Isn't this an eye-catching cover? And here's Mindi Scott our Debut author of the week. She's offering some super swag for the best comment, so be sure to check out her contest below.
Welcome, Mindi and tell us about your novel, FREEFALL.
Seth McCoy was the last person to see his best friend Isaac alive, and the first to find him dead. It was just another night, just another party, just another time where Isaac drank too much and passed out on the lawn. Only this time, Isaac didn’t wake up.
Convinced that his own actions led to his friend’s death, Seth is torn between turning his life around . . . or losing himself completely.
Then he meets Rosetta: so beautiful and so different from everything and everyone he's ever known. But Rosetta has secrets of her own, and Seth will soon realize he isn’t the only one who needs saving . . .
The book sounds intriguing, Mindi. How did you start writing for young readers?
Almost everything I’ve ever written would be classified as “Young Adult.” In 2004, when I decided that a big focus in my life would be writing and trying to get published, it just felt like the obvious and best fit. One of my writing instructors that year told me, “The YA market is really hot right now!”
I was like, “Oh, is it? Well, that’s cool.”
Which, of course, it is cool. But it had nothing whatsoever to do with my decision. I’m just lucky that what I love to write happens to be in a market that’s selling!
Is there anything you've learned in writing this story, selling it, seeing it published that you'll share and perhaps help aspiring writers reach their goal of publication? (Some things to do or avoid or surprises, good and not so good, that you can share?)

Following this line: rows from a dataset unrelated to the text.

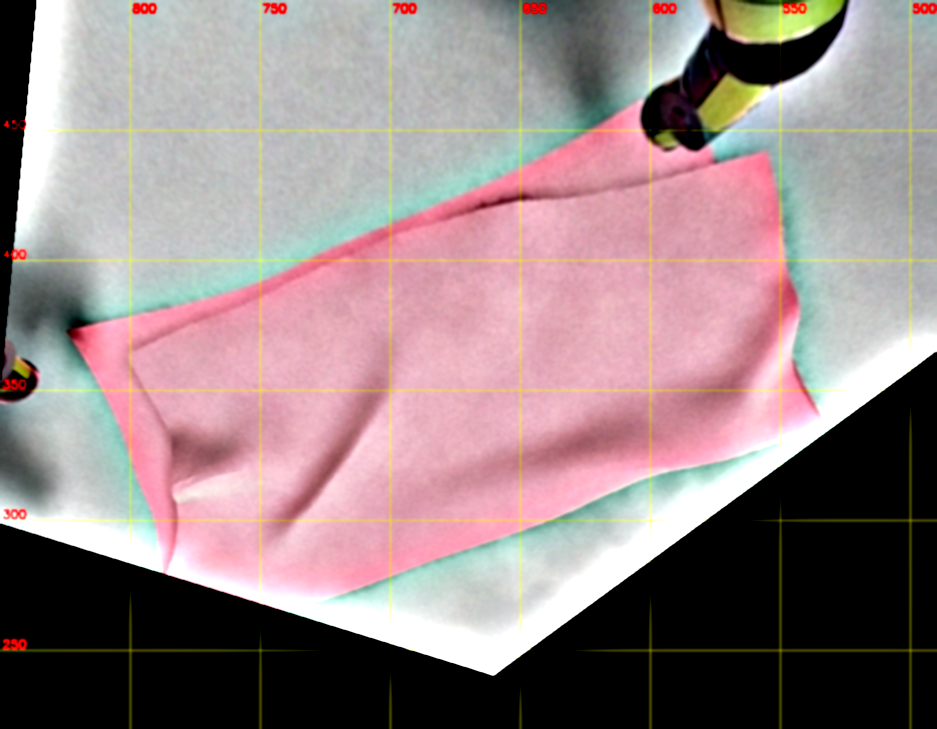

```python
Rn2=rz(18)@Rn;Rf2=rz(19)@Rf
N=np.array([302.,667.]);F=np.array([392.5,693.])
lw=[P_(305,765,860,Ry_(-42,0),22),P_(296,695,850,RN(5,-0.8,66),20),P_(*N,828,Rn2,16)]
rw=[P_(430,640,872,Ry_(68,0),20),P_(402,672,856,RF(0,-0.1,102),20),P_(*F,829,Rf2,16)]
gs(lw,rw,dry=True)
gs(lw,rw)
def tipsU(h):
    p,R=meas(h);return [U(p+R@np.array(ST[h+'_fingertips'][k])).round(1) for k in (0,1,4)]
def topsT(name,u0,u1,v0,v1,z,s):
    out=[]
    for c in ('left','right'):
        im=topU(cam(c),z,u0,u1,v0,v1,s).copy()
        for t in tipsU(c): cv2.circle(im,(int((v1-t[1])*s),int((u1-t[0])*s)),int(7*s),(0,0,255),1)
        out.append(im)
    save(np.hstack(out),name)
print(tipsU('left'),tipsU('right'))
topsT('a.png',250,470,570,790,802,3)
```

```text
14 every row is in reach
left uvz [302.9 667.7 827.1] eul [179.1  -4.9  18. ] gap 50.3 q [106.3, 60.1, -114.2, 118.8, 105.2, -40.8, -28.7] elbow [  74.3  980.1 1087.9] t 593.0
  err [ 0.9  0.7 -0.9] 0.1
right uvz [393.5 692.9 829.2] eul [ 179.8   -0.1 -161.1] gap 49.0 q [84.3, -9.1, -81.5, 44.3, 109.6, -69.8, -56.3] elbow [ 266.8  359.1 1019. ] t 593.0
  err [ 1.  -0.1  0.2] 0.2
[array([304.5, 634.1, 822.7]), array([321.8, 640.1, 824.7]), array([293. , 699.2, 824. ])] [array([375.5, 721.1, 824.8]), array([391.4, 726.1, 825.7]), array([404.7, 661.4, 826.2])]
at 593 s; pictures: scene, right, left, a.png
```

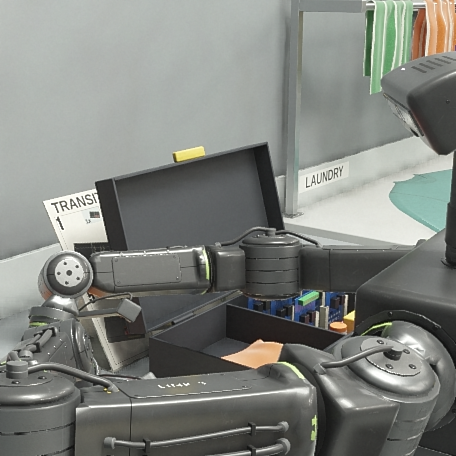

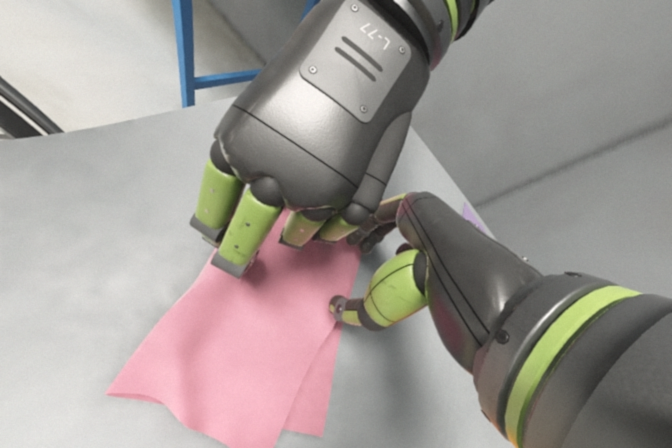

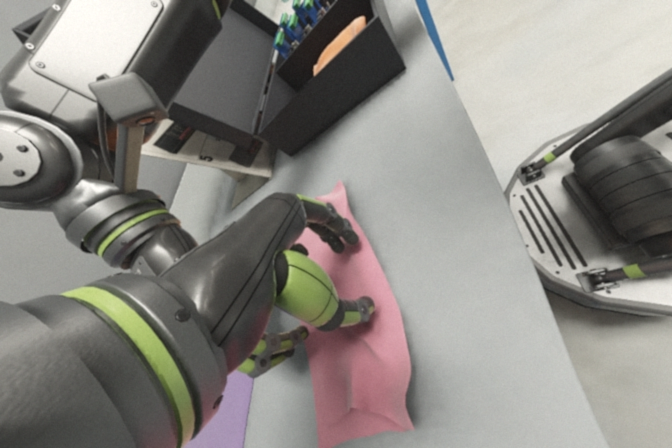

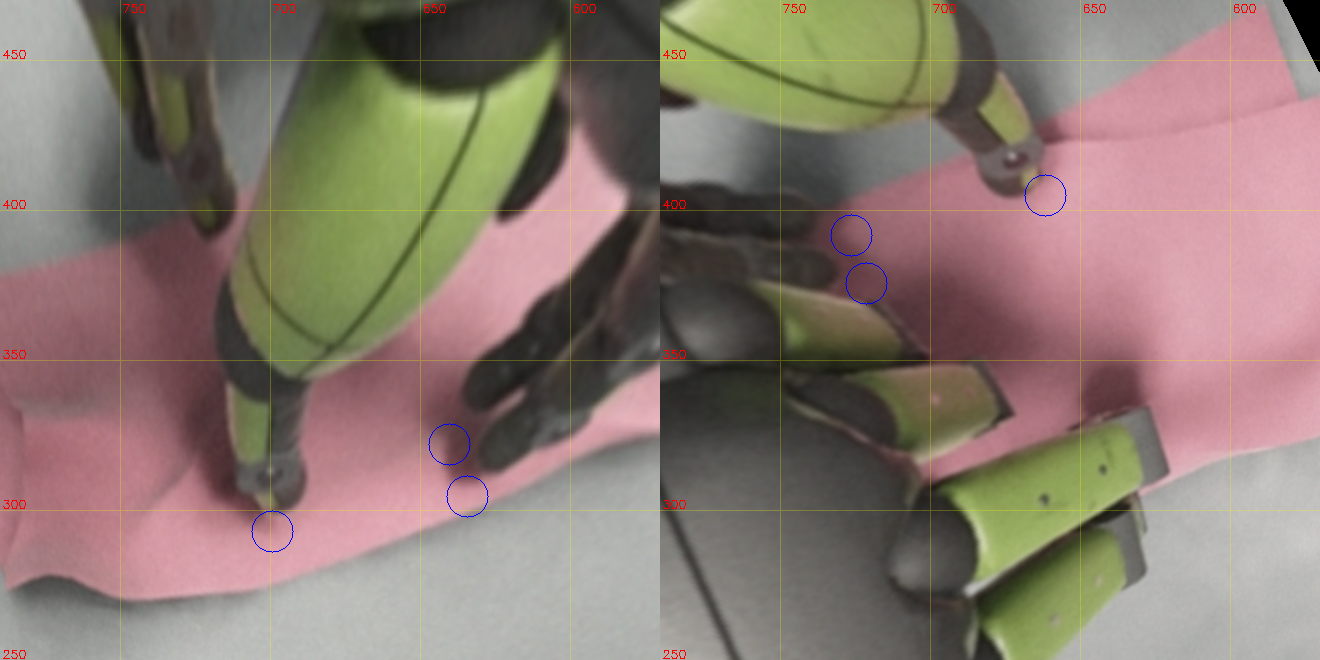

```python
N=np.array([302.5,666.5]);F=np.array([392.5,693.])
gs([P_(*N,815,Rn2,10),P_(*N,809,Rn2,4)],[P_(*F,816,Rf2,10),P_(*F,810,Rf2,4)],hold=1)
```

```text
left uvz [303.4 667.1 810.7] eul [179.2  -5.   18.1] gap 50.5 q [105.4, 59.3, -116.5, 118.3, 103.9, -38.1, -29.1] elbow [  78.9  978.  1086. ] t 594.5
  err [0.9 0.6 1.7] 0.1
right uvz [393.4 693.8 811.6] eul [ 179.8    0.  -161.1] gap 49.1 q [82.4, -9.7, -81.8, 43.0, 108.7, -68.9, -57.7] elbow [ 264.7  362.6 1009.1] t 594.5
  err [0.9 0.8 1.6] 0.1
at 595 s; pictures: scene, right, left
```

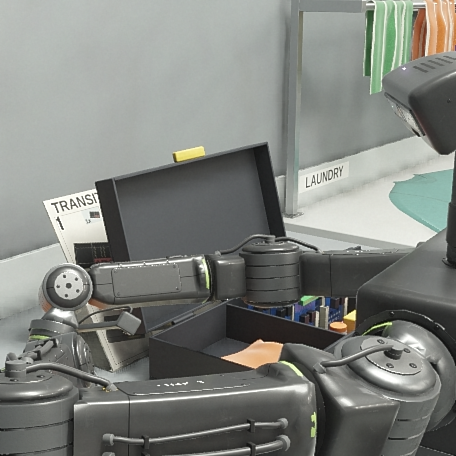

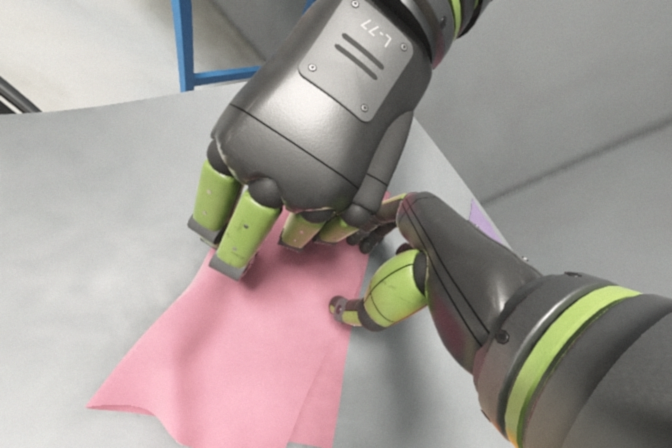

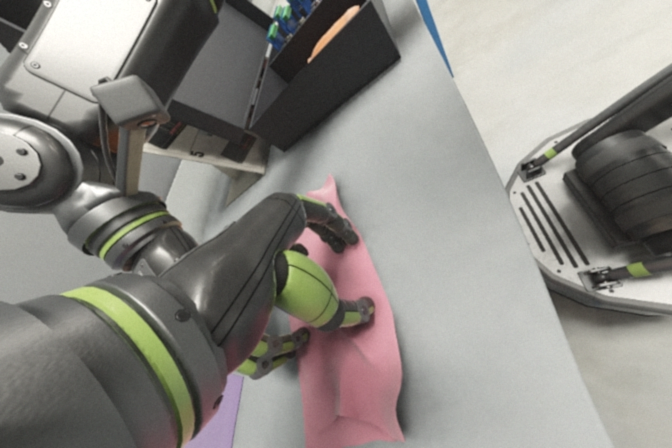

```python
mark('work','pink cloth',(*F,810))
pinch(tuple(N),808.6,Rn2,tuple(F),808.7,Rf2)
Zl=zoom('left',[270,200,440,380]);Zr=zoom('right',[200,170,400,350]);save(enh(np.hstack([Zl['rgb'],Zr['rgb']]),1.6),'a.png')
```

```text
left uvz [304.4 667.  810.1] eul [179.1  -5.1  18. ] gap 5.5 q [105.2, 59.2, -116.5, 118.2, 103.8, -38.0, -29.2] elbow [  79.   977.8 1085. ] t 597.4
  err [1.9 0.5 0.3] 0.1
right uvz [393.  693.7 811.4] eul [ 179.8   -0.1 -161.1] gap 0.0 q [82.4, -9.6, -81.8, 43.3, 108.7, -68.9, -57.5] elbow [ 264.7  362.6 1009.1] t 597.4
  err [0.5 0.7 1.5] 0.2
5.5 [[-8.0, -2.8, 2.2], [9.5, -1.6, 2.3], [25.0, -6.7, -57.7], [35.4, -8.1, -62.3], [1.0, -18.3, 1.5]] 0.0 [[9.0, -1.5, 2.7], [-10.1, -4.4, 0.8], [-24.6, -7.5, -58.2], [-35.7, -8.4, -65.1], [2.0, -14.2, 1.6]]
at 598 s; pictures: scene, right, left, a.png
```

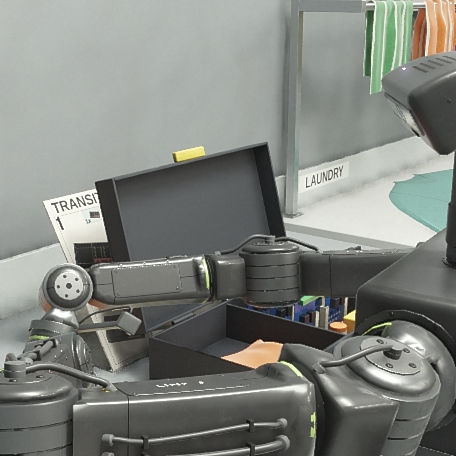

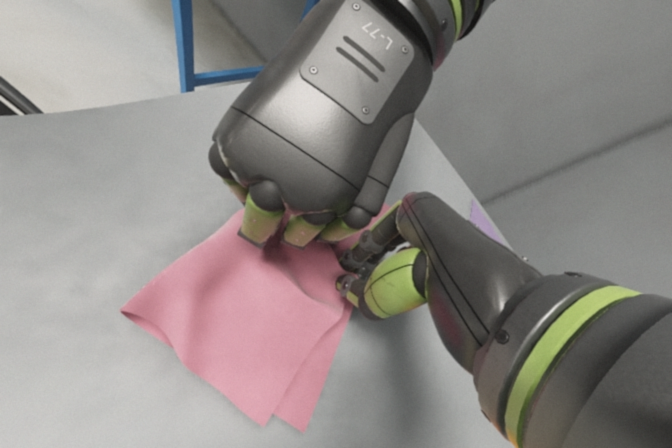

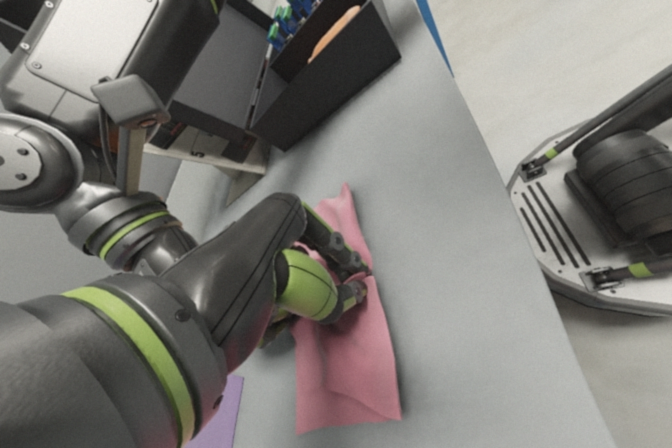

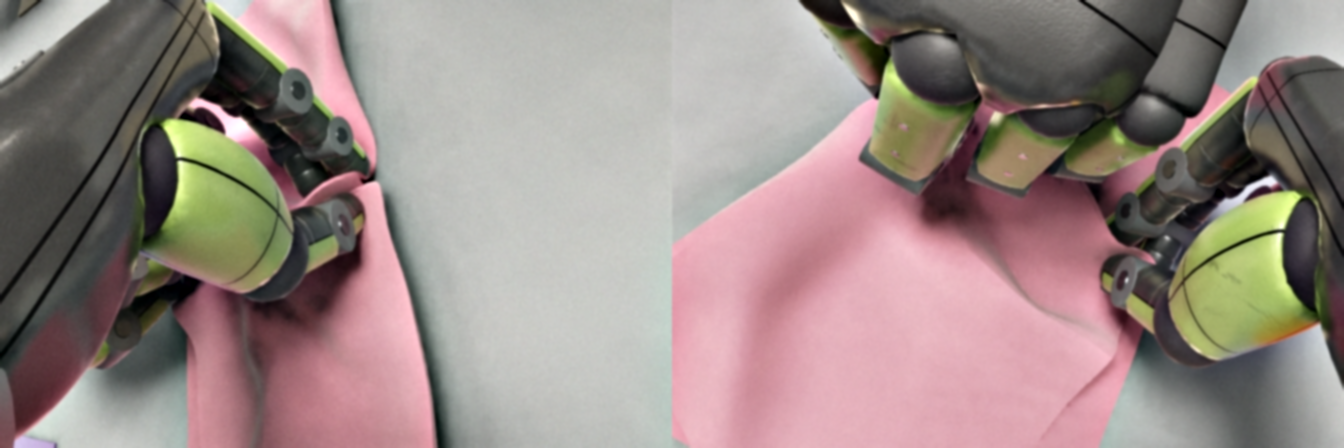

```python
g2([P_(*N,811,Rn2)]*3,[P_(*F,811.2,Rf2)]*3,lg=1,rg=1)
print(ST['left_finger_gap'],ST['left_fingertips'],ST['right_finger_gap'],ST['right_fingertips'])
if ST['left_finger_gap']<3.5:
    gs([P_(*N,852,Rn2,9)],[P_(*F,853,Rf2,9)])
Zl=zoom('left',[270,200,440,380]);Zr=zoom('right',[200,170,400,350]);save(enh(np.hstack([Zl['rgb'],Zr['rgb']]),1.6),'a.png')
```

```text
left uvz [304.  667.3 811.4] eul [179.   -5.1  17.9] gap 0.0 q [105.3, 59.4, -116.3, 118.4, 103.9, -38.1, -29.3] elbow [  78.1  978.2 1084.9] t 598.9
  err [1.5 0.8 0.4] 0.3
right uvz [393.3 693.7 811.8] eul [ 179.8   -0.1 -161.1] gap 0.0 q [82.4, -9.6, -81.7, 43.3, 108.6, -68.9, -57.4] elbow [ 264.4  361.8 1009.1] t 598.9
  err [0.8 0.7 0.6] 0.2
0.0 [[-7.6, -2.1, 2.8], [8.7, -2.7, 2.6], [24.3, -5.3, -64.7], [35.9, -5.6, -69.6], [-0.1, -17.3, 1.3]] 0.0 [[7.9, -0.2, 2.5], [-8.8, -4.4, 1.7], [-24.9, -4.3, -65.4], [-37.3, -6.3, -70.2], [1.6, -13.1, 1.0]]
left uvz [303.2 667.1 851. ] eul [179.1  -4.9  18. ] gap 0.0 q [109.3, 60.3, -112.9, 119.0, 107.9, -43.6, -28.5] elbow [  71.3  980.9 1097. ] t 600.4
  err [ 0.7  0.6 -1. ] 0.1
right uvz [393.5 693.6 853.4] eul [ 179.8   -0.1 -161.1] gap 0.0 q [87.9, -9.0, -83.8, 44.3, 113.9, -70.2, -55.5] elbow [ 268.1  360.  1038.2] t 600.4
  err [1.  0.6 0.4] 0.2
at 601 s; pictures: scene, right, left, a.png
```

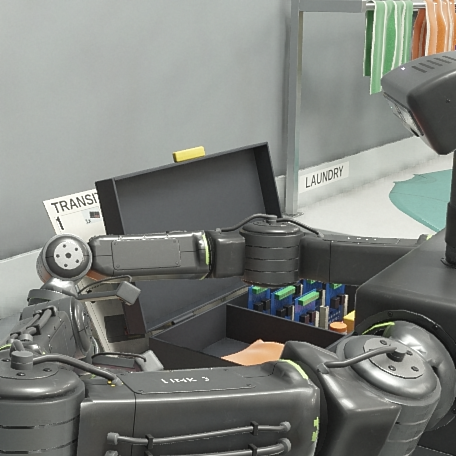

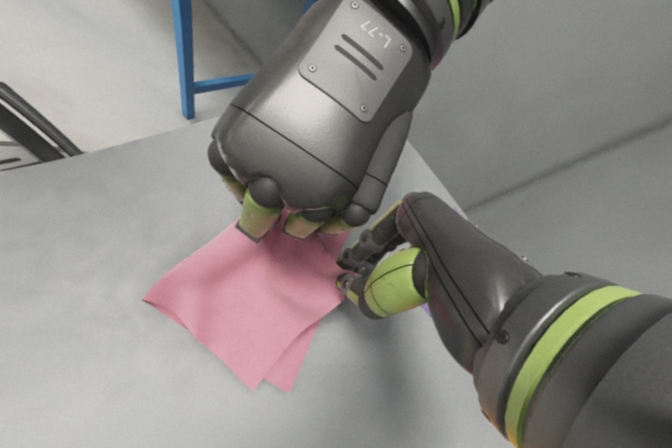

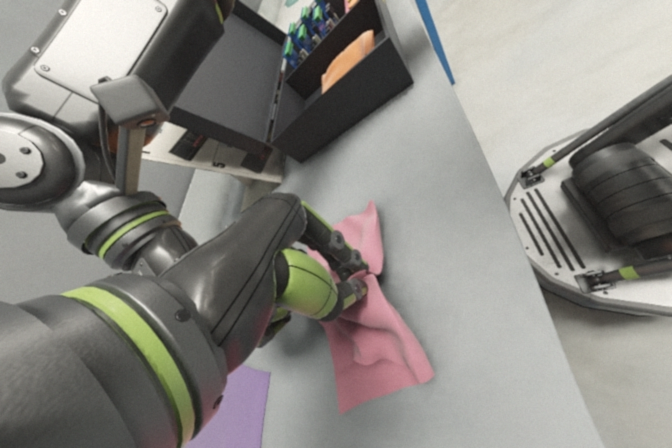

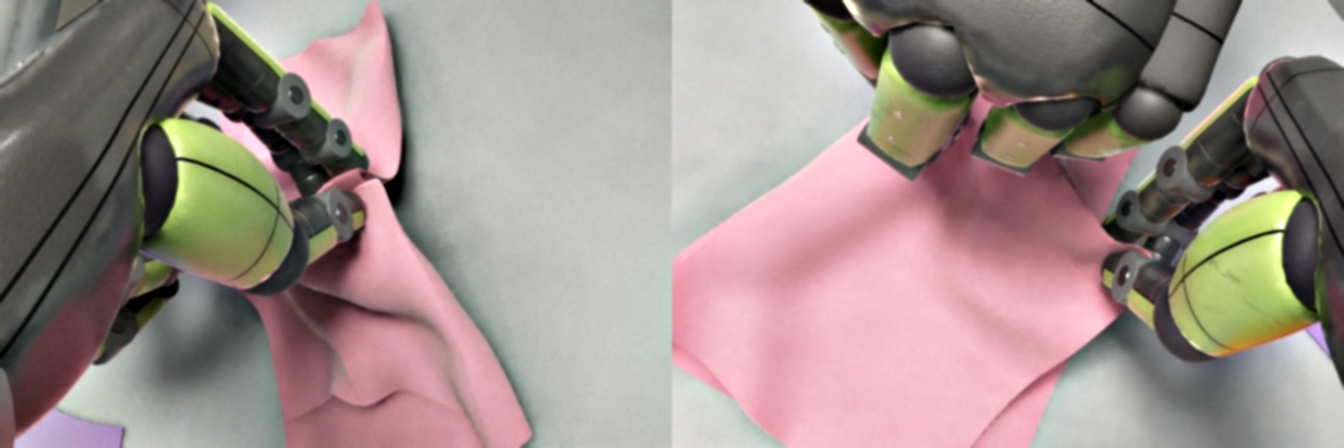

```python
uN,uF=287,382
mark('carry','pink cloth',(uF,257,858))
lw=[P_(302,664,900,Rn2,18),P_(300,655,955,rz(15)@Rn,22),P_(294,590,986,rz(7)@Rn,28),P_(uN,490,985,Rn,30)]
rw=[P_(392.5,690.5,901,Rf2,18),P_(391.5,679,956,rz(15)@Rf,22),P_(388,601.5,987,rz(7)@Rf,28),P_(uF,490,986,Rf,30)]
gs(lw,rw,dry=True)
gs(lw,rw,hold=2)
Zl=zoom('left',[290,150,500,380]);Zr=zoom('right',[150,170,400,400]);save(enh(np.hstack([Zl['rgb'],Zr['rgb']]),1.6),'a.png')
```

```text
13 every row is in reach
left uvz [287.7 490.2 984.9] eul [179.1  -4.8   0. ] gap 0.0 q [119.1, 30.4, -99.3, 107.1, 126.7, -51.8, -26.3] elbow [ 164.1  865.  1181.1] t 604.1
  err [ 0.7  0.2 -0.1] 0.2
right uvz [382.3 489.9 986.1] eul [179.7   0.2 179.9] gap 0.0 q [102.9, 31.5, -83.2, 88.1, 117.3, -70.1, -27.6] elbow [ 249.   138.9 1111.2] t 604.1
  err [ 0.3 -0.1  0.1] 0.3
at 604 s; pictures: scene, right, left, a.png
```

I’ve always been told that my writing has that mystical thing called “voice.” Looking back, though, I think I used to rely too much on my own voice and point of view when writing female narrators. In Freefall, my protagonist is a sixteen-year-old guy, and writing him really forced me to stretch. I could never take the easy way out—not for one page, one paragraph, one sentence, one word. Everything had to be about how Seth would see it/think it/say it, otherwise the slip in voice was obvious and jarring. I feel that writing him flipped a switch for me and has permanently changed my approach to voice and point of view for all of my characters moving forward.
Now, I don’t think that the answer for everyone is to write a different gender or anything like that! But I do think that finding ways to challenge yourself in your writing can help you improve your craft in unexpected ways and make your work stand out. :-)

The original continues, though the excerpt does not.